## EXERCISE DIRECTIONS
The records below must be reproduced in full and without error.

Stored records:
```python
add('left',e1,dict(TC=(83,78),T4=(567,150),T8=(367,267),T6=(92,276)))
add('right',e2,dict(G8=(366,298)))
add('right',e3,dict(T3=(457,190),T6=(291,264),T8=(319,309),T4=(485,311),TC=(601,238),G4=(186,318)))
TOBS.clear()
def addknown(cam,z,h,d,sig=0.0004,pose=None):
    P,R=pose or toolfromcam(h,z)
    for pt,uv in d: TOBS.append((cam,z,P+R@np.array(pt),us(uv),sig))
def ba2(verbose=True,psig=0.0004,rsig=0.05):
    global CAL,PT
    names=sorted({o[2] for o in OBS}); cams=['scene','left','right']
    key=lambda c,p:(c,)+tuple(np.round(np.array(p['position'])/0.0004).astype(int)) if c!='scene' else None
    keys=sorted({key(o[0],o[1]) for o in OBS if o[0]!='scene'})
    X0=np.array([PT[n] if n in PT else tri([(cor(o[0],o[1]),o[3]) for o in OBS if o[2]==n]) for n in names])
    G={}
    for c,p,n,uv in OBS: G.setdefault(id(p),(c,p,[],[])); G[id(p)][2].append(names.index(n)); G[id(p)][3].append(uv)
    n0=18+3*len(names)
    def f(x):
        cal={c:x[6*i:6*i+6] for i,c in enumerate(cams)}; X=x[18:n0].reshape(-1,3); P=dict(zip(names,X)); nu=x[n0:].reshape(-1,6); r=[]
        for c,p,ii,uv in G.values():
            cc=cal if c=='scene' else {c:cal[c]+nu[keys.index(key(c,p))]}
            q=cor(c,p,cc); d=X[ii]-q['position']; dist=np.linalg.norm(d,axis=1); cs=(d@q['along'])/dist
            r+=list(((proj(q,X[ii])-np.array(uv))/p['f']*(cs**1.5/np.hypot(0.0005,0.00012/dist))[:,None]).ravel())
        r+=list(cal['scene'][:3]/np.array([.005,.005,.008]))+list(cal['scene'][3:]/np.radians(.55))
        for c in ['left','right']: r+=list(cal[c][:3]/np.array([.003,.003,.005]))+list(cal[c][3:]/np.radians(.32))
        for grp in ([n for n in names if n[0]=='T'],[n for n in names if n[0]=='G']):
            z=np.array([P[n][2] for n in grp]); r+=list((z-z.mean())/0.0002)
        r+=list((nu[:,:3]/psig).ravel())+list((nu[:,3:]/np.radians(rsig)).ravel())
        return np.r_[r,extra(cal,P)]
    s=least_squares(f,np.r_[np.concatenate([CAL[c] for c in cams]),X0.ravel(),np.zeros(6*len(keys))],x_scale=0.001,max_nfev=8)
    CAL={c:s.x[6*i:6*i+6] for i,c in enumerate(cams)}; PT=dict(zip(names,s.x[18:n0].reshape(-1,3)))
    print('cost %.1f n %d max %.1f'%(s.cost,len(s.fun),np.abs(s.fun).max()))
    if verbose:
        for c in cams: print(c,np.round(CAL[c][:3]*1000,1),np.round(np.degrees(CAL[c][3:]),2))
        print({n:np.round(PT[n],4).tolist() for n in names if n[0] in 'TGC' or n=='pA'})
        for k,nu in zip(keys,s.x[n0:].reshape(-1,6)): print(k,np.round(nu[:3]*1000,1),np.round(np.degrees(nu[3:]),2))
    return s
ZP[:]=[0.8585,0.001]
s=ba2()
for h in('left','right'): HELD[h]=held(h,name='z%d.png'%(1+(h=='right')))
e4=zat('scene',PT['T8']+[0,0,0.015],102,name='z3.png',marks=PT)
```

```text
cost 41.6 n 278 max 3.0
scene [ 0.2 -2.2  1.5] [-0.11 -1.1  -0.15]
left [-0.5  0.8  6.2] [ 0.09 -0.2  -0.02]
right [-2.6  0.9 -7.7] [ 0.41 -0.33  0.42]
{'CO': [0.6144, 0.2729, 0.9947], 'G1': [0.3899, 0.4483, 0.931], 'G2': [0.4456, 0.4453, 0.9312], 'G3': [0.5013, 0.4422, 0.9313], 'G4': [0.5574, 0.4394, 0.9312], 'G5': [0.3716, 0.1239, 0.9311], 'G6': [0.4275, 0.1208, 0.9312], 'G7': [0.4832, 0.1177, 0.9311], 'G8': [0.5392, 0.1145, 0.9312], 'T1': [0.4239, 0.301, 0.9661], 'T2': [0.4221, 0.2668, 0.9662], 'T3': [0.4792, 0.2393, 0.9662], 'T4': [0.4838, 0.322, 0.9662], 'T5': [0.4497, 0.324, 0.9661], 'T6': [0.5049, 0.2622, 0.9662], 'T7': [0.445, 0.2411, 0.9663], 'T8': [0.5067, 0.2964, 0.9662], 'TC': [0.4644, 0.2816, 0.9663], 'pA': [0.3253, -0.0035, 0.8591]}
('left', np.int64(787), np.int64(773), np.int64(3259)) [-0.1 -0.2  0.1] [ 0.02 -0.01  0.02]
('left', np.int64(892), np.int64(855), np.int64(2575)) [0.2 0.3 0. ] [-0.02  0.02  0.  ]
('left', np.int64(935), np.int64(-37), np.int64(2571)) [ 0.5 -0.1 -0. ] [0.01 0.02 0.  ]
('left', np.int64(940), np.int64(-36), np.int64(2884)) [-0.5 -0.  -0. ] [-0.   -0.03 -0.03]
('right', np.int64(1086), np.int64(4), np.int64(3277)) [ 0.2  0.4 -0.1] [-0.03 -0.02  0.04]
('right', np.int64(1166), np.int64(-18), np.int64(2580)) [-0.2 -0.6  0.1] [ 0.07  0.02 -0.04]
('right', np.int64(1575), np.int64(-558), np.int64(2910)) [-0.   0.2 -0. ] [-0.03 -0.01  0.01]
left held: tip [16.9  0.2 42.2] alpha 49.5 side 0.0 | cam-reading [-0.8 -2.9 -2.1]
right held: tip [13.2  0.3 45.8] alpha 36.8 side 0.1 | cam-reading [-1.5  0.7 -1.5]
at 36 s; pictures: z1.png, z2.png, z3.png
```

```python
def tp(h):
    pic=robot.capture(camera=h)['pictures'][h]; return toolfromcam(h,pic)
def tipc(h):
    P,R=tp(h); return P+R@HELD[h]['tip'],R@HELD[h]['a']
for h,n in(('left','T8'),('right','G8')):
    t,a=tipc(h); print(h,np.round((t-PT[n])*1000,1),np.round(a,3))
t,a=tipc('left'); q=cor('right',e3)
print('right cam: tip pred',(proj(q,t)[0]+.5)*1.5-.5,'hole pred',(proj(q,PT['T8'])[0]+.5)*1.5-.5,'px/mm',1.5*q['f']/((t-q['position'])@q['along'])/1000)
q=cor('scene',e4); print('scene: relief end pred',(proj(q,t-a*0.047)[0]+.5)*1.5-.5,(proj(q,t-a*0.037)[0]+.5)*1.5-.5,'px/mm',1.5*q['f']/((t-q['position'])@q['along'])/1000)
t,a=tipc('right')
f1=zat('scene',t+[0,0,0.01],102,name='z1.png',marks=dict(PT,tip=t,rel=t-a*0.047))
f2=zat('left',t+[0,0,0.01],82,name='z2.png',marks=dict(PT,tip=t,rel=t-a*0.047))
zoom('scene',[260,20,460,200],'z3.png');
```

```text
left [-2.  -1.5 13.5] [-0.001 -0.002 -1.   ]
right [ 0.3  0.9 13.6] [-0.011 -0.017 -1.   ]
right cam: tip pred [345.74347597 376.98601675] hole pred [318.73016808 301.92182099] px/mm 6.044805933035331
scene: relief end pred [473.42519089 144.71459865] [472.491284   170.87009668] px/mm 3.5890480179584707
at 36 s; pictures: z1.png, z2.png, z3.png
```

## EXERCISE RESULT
```python
add('left',e1,dict(TC=(83,78),T4=(567,150),T8=(367,267),T6=(92,276)))
add('right',e2,dict(G8=(366,298)))
add('right',e3,dict(T3=(457,190),T6=(291,264),T8=(319,309),T4=(485,311),TC=(601,238),G4=(186,318)))
TOBS.clear()
def addknown(cam,z,h,d,sig=0.0004,pose=None):
    P,R=pose or toolfromcam(h,z)
    for pt,uv in d: TOBS.append((cam,z,P+R@np.array(pt),us(uv),sig))
def ba2(verbose=True,psig=0.0004,rsig=0.05):
    global CAL,PT
    names=sorted({o[2] for o in OBS}); cams=['scene','left','right']
    key=lambda c,p:(c,)+tuple(np.round(np.array(p['position'])/0.0004).astype(int)) if c!='scene' else None
    keys=sorted({key(o[0],o[1]) for o in OBS if o[0]!='scene'})
    X0=np.array([PT[n] if n in PT else tri([(cor(o[0],o[1]),o[3]) for o in OBS if o[2]==n]) for n in names])
    G={}
    for c,p,n,uv in OBS: G.setdefault(id(p),(c,p,[],[])); G[id(p)][2].append(names.index(n)); G[id(p)][3].append(uv)
    n0=18+3*len(names)
    def f(x):
        cal={c:x[6*i:6*i+6] for i,c in enumerate(cams)}; X=x[18:n0].reshape(-1,3); P=dict(zip(names,X)); nu=x[n0:].reshape(-1,6); r=[]
        for c,p,ii,uv in G.values():
            cc=cal if c=='scene' else {c:cal[c]+nu[keys.index(key(c,p))]}
            q=cor(c,p,cc); d=X[ii]-q['position']; dist=np.linalg.norm(d,axis=1); cs=(d@q['along'])/dist
            r+=list(((proj(q,X[ii])-np.array(uv))/p['f']*(cs**1.5/np.hypot(0.0005,0.00012/dist))[:,None]).ravel())
        r+=list(cal['scene'][:3]/np.array([.005,.005,.008]))+list(cal['scene'][3:]/np.radians(.55))
        for c in ['left','right']: r+=list(cal[c][:3]/np.array([.003,.003,.005]))+list(cal[c][3:]/np.radians(.32))
        for grp in ([n for n in names if n[0]=='T'],[n for n in names if n[0]=='G']):
            z=np.array([P[n][2] for n in grp]); r+=list((z-z.mean())/0.0002)
        r+=list((nu[:,:3]/psig).ravel())+list((nu[:,3:]/np.radians(rsig)).ravel())
        return np.r_[r,extra(cal,P)]
    s=least_squares(f,np.r_[np.concatenate([CAL[c] for c in cams]),X0.ravel(),np.zeros(6*len(keys))],x_scale=0.001,max_nfev=8)
    CAL={c:s.x[6*i:6*i+6] for i,c in enumerate(cams)}; PT=dict(zip(names,s.x[18:n0].reshape(-1,3)))
    print('cost %.1f n %d max %.1f'%(s.cost,len(s.fun),np.abs(s.fun).max()))
    if verbose:
        for c in cams: print(c,np.round(CAL[c][:3]*1000,1),np.round(np.degrees(CAL[c][3:]),2))
        print({n:np.round(PT[n],4).tolist() for n in names if n[0] in 'TGC' or n=='pA'})
        for k,nu in zip(keys,s.x[n0:].reshape(-1,6)): print(k,np.round(nu[:3]*1000,1),np.round(np.degrees(nu[3:]),2))
    return s
ZP[:]=[0.8585,0.001]
s=ba2()
for h in('left','right'): HELD[h]=held(h,name='z%d.png'%(1+(h=='right')))
e4=zat('scene',PT['T8']+[0,0,0.015],102,name='z3.png',marks=PT)
```

```text
cost 41.6 n 278 max 3.0
scene [ 0.2 -2.2  1.5] [-0.11 -1.1  -0.15]
left [-0.5  0.8  6.2] [ 0.09 -0.2  -0.02]
right [-2.6  0.9 -7.7] [ 0.41 -0.33  0.42]
{'CO': [0.6144, 0.2729, 0.9947], 'G1': [0.3899, 0.4483, 0.931], 'G2': [0.4456, 0.4453, 0.9312], 'G3': [0.5013, 0.4422, 0.9313], 'G4': [0.5574, 0.4394, 0.9312], 'G5': [0.3716, 0.1239, 0.9311], 'G6': [0.4275, 0.1208, 0.9312], 'G7': [0.4832, 0.1177, 0.9311], 'G8': [0.5392, 0.1145, 0.9312], 'T1': [0.4239, 0.301, 0.9661], 'T2': [0.4221, 0.2668, 0.9662], 'T3': [0.4792, 0.2393, 0.9662], 'T4': [0.4838, 0.322, 0.9662], 'T5': [0.4497, 0.324, 0.9661], 'T6': [0.5049, 0.2622, 0.9662], 'T7': [0.445, 0.2411, 0.9663], 'T8': [0.5067, 0.2964, 0.9662], 'TC': [0.4644, 0.2816, 0.9663], 'pA': [0.3253, -0.0035, 0.8591]}
('left', np.int64(787), np.int64(773), np.int64(3259)) [-0.1 -0.2  0.1] [ 0.02 -0.01  0.02]
('left', np.int64(892), np.int64(855), np.int64(2575)) [0.2 0.3 0. ] [-0.02  0.02  0.  ]
('left', np.int64(935), np.int64(-37), np.int64(2571)) [ 0.5 -0.1 -0. ] [0.01 0.02 0.  ]
('left', np.int64(940), np.int64(-36), np.int64(2884)) [-0.5 -0.  -0. ] [-0.   -0.03 -0.03]
('right', np.int64(1086), np.int64(4), np.int64(3277)) [ 0.2  0.4 -0.1] [-0.03 -0.02  0.04]
('right', np.int64(1166), np.int64(-18), np.int64(2580)) [-0.2 -0.6  0.1] [ 0.07  0.02 -0.04]
('right', np.int64(1575), np.int64(-558), np.int64(2910)) [-0.   0.2 -0. ] [-0.03 -0.01  0.01]
left held: tip [16.9  0.2 42.2] alpha 49.5 side 0.0 | cam-reading [-0.8 -2.9 -2.1]
right held: tip [13.2  0.3 45.8] alpha 36.8 side 0.1 | cam-reading [-1.5  0.7 -1.5]
at 36 s; pictures: z1.png, z2.png, z3.png
```

```python
def tp(h):
    pic=robot.capture(camera=h)['pictures'][h]; return toolfromcam(h,pic)
def tipc(h):
    P,R=tp(h); return P+R@HELD[h]['tip'],R@HELD[h]['a']
for h,n in(('left','T8'),('right','G8')):
    t,a=tipc(h); print(h,np.round((t-PT[n])*1000,1),np.round(a,3))
t,a=tipc('left'); q=cor('right',e3)
print('right cam: tip pred',(proj(q,t)[0]+.5)*1.5-.5,'hole pred',(proj(q,PT['T8'])[0]+.5)*1.5-.5,'px/mm',1.5*q['f']/((t-q['position'])@q['along'])/1000)
q=cor('scene',e4); print('scene: relief end pred',(proj(q,t-a*0.047)[0]+.5)*1.5-.5,(proj(q,t-a*0.037)[0]+.5)*1.5-.5,'px/mm',1.5*q['f']/((t-q['position'])@q['along'])/1000)
t,a=tipc('right')
f1=zat('scene',t+[0,0,0.01],102,name='z1.png',marks=dict(PT,tip=t,rel=t-a*0.047))
f2=zat('left',t+[0,0,0.01],82,name='z2.png',marks=dict(PT,tip=t,rel=t-a*0.047))
zoom('scene',[260,20,460,200],'z3.png');
```

```text
left [-2.  -1.5 13.5] [-0.001 -0.002 -1.   ]
right [ 0.3  0.9 13.6] [-0.011 -0.017 -1.   ]
right cam: tip pred [345.74347597 376.98601675] hole pred [318.73016808 301.92182099] px/mm 6.044805933035331
scene: relief end pred [473.42519089 144.71459865] [472.491284   170.87009668] px/mm 3.5890480179584707
at 36 s; pictures: z1.png, z2.png, z3.png
```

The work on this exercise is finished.